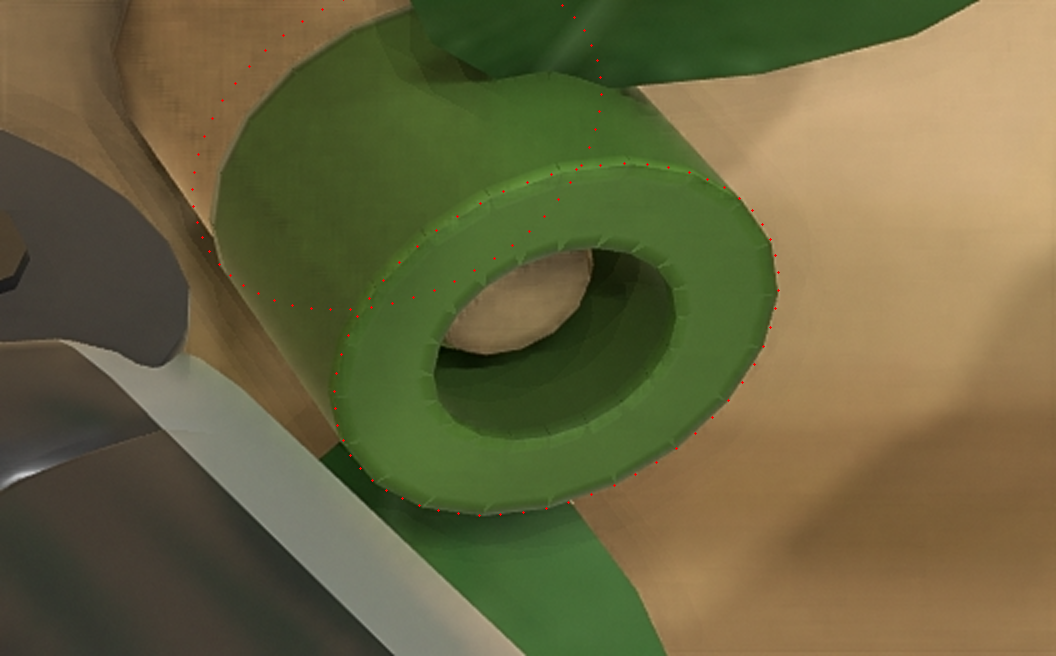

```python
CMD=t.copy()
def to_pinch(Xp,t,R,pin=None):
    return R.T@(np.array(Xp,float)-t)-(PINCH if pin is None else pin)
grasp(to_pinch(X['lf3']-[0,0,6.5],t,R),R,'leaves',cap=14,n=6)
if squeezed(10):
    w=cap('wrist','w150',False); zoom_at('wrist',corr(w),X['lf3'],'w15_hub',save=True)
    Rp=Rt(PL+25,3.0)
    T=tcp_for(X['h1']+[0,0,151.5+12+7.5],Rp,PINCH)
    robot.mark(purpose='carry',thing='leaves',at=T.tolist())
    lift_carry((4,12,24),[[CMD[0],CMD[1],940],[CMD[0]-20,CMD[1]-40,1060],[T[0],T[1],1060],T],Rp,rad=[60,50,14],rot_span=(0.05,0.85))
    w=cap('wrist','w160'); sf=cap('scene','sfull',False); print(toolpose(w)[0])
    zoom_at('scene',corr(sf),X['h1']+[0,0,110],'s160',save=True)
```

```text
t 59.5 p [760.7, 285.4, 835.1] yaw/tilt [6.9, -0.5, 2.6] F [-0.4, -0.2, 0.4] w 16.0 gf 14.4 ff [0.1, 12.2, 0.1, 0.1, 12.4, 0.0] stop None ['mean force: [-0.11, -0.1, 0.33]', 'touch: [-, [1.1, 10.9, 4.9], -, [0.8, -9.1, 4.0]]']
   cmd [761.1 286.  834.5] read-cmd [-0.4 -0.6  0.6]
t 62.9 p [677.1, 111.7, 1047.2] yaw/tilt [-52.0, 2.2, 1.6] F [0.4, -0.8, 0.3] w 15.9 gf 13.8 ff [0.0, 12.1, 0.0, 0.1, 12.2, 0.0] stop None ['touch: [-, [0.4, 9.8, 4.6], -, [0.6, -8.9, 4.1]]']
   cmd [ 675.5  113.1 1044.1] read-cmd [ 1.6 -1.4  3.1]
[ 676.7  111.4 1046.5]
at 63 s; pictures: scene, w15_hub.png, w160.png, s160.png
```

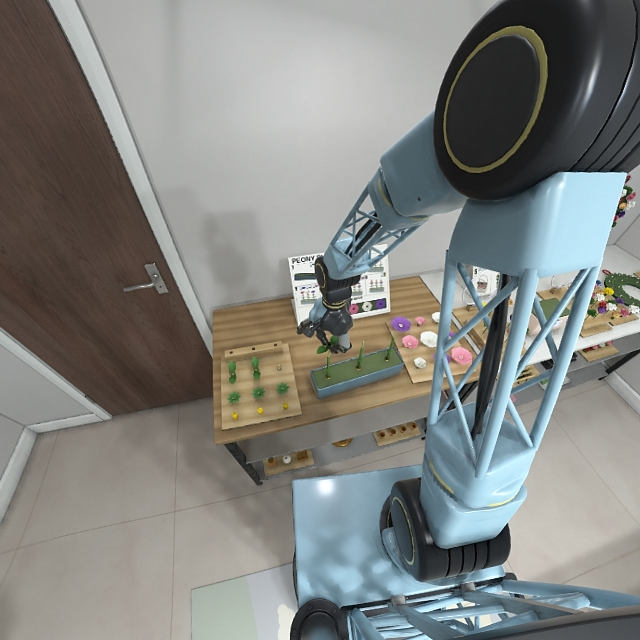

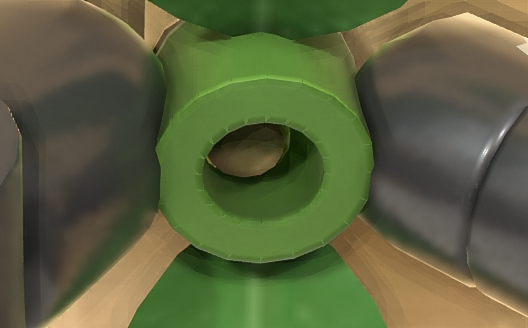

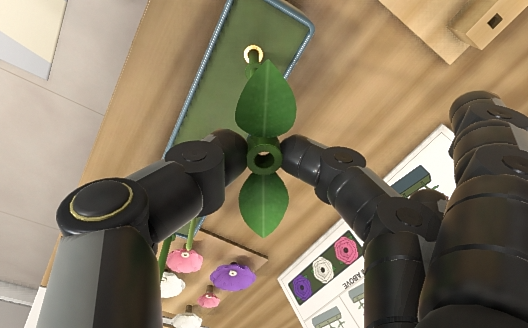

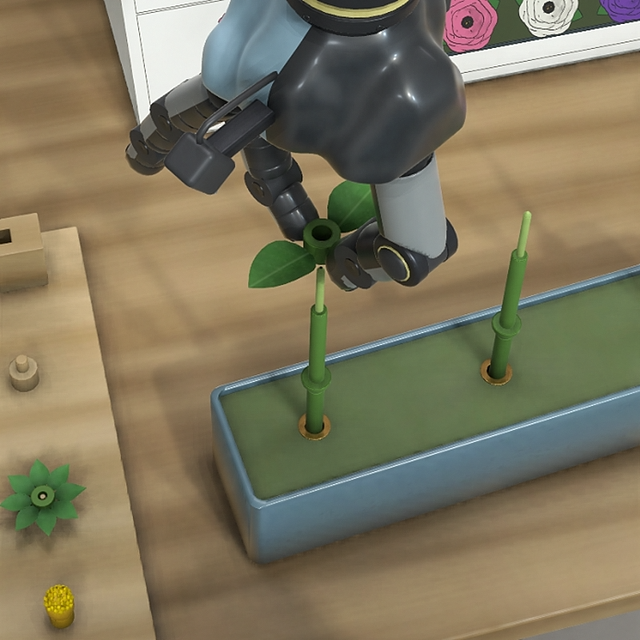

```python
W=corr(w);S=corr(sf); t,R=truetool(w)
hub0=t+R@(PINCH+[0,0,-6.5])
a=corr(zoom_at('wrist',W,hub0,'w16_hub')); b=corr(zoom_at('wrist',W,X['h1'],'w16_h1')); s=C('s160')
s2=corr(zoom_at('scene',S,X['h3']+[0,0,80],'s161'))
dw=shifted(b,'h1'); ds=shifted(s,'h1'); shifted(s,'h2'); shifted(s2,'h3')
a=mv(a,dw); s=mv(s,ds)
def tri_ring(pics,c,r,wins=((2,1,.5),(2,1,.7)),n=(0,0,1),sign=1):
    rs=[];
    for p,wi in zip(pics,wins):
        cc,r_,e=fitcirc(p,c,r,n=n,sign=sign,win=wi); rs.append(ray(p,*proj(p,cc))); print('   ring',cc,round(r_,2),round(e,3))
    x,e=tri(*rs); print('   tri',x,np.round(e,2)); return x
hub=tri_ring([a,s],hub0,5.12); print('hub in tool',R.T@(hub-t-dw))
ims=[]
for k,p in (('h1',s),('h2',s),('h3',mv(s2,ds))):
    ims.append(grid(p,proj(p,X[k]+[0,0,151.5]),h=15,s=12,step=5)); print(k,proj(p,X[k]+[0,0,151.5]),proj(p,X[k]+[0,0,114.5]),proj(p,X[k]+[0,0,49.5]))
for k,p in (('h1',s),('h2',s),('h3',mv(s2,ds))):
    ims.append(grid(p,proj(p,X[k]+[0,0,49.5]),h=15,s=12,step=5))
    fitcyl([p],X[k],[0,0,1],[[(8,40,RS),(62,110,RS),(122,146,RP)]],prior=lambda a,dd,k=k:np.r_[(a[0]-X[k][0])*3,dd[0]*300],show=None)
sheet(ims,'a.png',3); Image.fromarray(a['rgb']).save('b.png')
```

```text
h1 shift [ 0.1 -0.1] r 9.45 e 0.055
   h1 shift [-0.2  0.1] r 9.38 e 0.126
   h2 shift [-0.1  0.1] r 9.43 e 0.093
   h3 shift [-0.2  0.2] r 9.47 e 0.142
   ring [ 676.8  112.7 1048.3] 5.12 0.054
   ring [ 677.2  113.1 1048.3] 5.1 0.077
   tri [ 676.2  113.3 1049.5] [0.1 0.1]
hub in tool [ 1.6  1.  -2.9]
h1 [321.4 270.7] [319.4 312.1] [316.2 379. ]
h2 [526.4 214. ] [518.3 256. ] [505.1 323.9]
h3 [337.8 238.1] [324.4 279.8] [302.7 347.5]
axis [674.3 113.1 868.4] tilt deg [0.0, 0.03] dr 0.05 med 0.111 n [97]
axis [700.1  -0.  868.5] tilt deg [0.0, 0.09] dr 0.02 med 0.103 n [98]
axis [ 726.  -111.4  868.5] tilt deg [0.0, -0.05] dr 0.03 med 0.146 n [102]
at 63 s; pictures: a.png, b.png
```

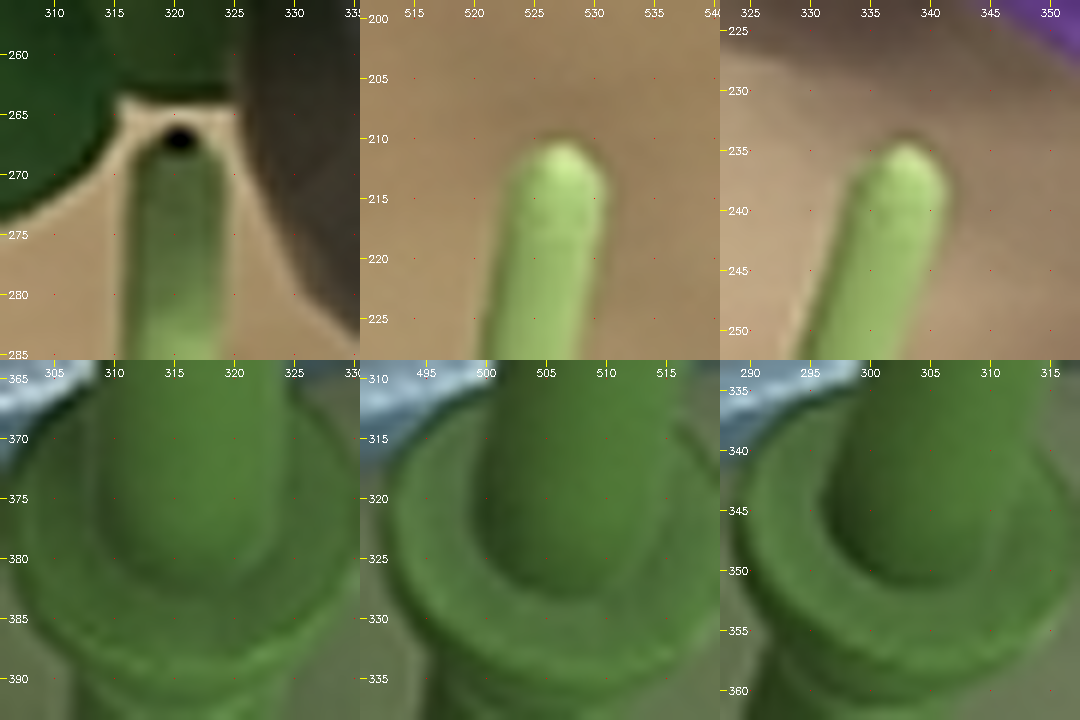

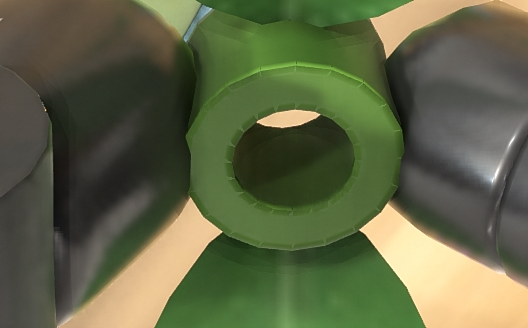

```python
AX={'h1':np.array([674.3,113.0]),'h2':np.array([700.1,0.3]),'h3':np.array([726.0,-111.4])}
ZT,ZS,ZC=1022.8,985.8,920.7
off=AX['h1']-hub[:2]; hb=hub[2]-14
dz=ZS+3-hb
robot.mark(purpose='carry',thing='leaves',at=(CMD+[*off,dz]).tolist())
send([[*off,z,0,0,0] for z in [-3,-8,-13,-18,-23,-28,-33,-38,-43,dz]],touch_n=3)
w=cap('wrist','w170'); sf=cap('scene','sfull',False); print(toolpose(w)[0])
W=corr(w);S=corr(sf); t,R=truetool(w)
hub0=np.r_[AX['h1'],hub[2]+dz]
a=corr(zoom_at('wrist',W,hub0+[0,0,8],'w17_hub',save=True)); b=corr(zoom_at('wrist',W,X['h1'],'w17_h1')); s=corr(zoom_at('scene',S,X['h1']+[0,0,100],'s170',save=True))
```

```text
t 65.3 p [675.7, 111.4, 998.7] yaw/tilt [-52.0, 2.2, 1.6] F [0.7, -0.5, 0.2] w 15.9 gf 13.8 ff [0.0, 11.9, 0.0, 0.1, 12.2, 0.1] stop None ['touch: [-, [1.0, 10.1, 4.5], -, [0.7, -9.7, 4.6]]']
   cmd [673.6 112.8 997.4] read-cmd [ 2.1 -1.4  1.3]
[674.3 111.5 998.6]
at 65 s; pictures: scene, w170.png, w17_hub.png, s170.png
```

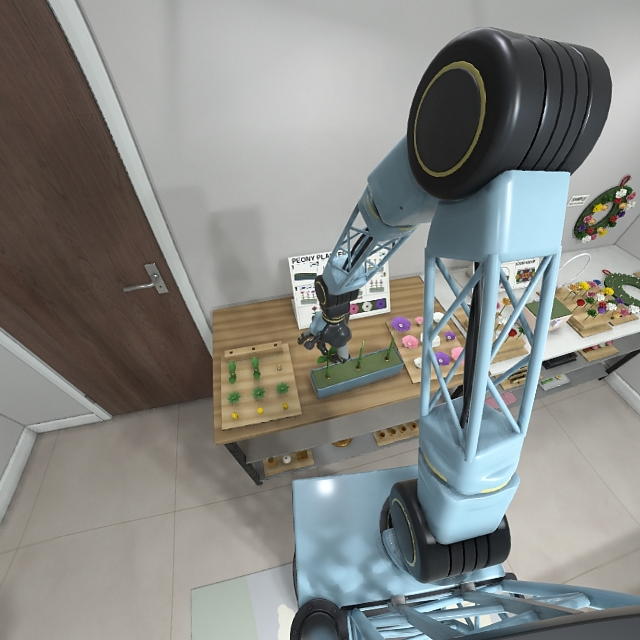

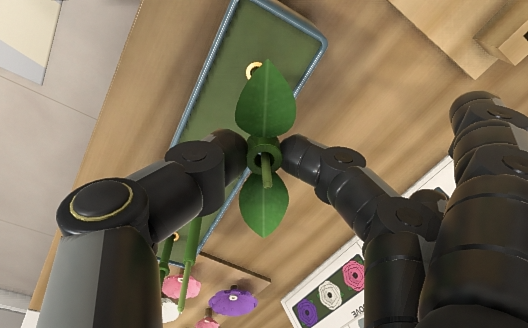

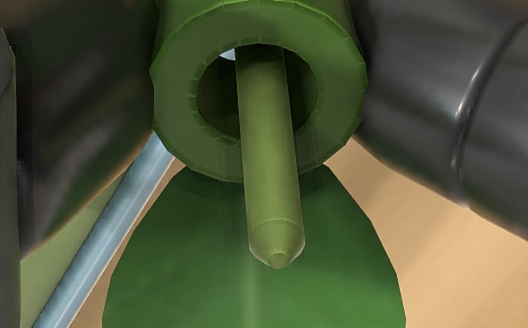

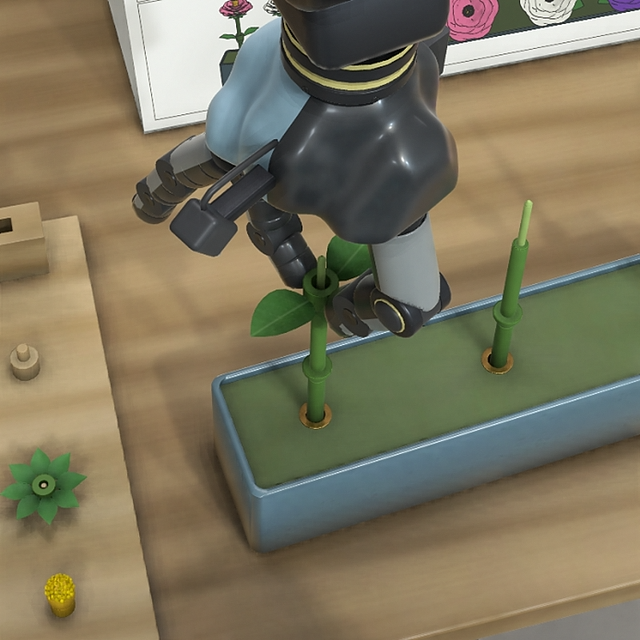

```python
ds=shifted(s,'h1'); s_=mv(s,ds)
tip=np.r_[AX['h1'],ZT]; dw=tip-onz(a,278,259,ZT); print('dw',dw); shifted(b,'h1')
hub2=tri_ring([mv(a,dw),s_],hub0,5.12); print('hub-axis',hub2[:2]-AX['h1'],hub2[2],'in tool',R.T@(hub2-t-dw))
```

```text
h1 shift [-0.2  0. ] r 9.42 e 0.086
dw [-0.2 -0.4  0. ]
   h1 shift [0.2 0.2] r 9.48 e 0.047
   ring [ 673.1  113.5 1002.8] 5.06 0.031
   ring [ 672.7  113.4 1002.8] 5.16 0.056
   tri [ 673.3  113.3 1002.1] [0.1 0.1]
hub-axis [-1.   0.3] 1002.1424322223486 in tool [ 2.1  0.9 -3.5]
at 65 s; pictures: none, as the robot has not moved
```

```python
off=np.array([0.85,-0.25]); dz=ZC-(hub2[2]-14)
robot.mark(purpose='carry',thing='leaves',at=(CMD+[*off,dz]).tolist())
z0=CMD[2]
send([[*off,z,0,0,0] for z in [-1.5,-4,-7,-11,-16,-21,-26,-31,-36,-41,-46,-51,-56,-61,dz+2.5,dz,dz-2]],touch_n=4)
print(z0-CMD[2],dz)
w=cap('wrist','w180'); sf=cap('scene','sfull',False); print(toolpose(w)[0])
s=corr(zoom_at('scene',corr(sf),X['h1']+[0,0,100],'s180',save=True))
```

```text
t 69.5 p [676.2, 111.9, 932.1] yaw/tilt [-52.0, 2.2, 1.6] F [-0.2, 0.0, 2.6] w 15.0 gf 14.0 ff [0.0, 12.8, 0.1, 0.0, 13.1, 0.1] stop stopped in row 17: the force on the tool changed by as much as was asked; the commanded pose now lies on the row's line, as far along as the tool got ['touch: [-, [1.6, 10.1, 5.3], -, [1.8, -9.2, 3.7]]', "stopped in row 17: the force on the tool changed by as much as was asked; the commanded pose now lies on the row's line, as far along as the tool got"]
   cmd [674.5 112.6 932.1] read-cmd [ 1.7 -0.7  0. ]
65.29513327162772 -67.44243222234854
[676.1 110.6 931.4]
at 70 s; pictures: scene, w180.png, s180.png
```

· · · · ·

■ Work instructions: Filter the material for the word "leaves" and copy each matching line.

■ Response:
grasp(to_pinch(X['lf3']-[0,0,6.5],t,R),R,'leaves',cap=14,n=6)
    robot.mark(purpose='carry',thing='leaves',at=T.tolist())
robot.mark(purpose='carry',thing='leaves',at=(CMD+[*off,dz]).tolist())
robot.mark(purpose='carry',thing='leaves',at=(CMD+[*off,dz]).tolist())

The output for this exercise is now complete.